CENTRICH are short (3.9–22.4 kb) DNA segments that exhibit an extraordinary enrichment of inter‑chromosomal binding sites—199‑ to 716‑fold higher than the genome‑wide average (p = 2.10E‑101 to 1.08E‑292). Sequence alignment shows that these regions are unique, non‑repetitive sequences distinct from classic satellite DNA. They are physically tethered to the nucleolus, contain a dense collection of CTCF and STAT1 binding motifs, and serve as convergence points for multiple intergenic disease‑associated genomic loci (IDAGL) that function as long‑range enhancers.

To assess functional relevance, the authors intersected GWAS‑identified single‑nucleotide polymorphisms (SNPs) linked to cancer, coronary artery disease, and type‑2 diabetes with the genomic coordinates of CENTRICH. Using the distance of each SNP’s “homing” site within a CENTRICH as a proxy for binding likelihood, they found a robust, statistically significant positive correlation between the probability of a SNP binding to a CENTRICH and the disease‑specific odds ratio reported in GWAS (p < 0.001). This suggests that CENTRICH act as genomic “hubs” that concentrate risk‑associated variants, potentially amplifying their regulatory impact on gene expression.

The findings challenge the traditional view that pericentromeric heterochromatin is solely a structural element required for chromosome segregation. Instead, the data support a model in which centromeric and pericentromeric DNA actively participates in three‑dimensional genome organization, serving as anchoring platforms for CTCF‑mediated loops, STAT1‑driven signaling, and nucleolar tethering.
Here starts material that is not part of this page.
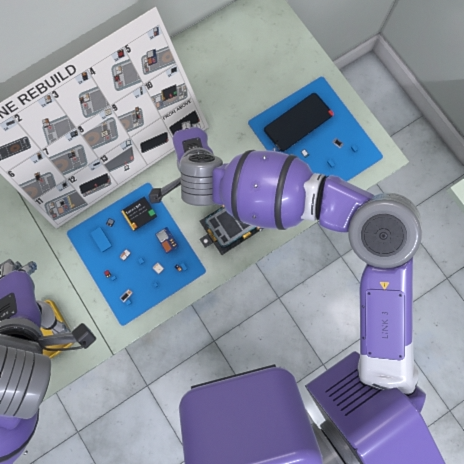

By concentrating diverse regulatory proteins and disease‑linked enhancers, CENTRICH may influence transcriptional programs across the nucleus and modulate susceptibility to common complex diseases.

The authors propose several avenues for future research: (1) CRISPR‑Cas9–mediated deletion or mutation of CENTRICH to test effects on inter‑chromosomal contact frequency and gene expression; (2) live‑cell super‑resolution imaging to monitor dynamic positioning of CENTRICH relative to the nucleolus and lamina throughout the cell cycle; (3) perturbation of CTCF or STAT1 binding within CENTRICH to dissect their contributions to loop formation and disease‑variant activity. Such experiments will be essential to validate the mechanistic role of CENTRICH and to determine whether their activity is cell‑type specific or altered in disease states.
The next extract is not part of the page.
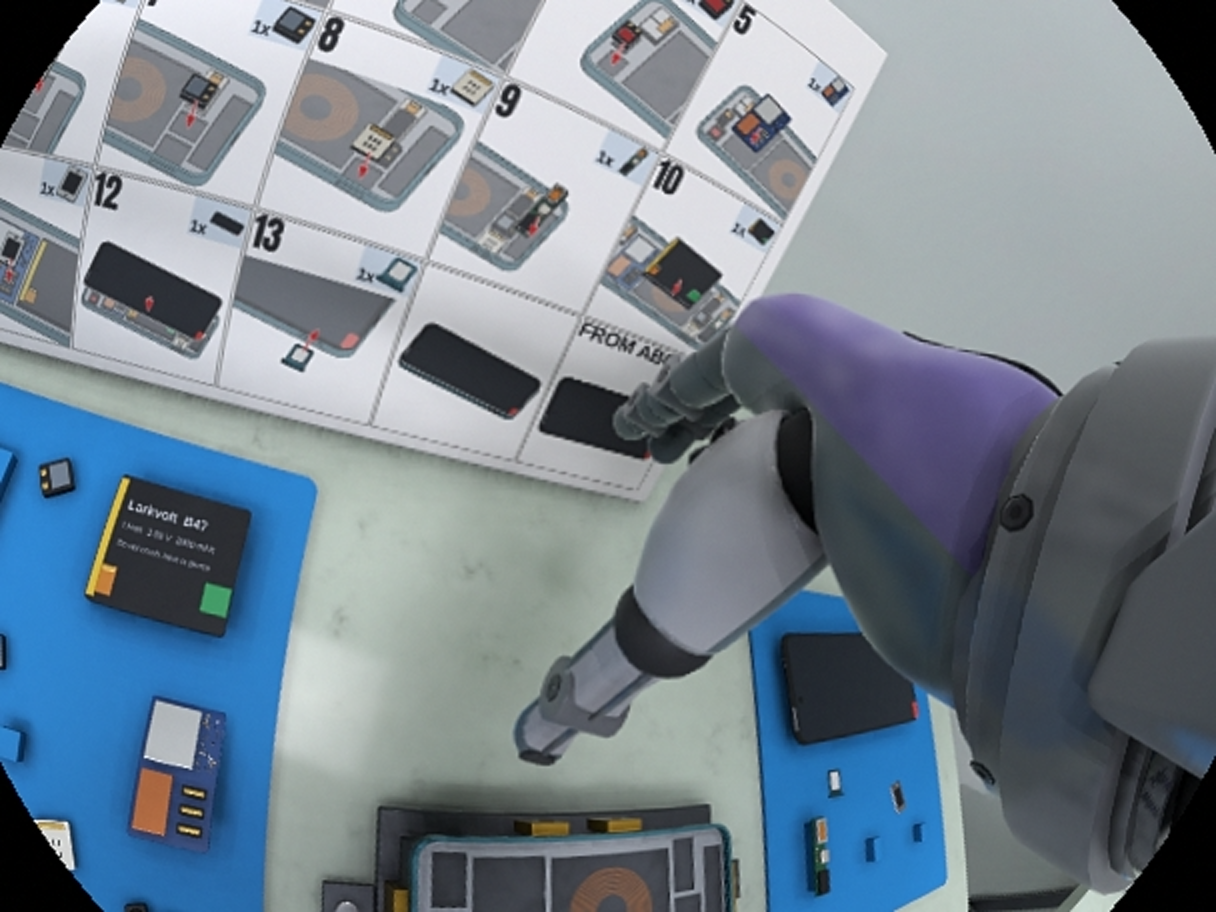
In summary, this paper identifies pericentromeric regions—CENTRICH—as highly enriched, functionally versatile hubs that integrate structural nuclear architecture with regulatory protein binding and disease‑associated genetic variation. The work opens a new conceptual framework for understanding how “non‑coding” heterochromatic DNA can influence genome function and human disease, and it provides a solid foundation for future functional genomics and therapeutic investigations.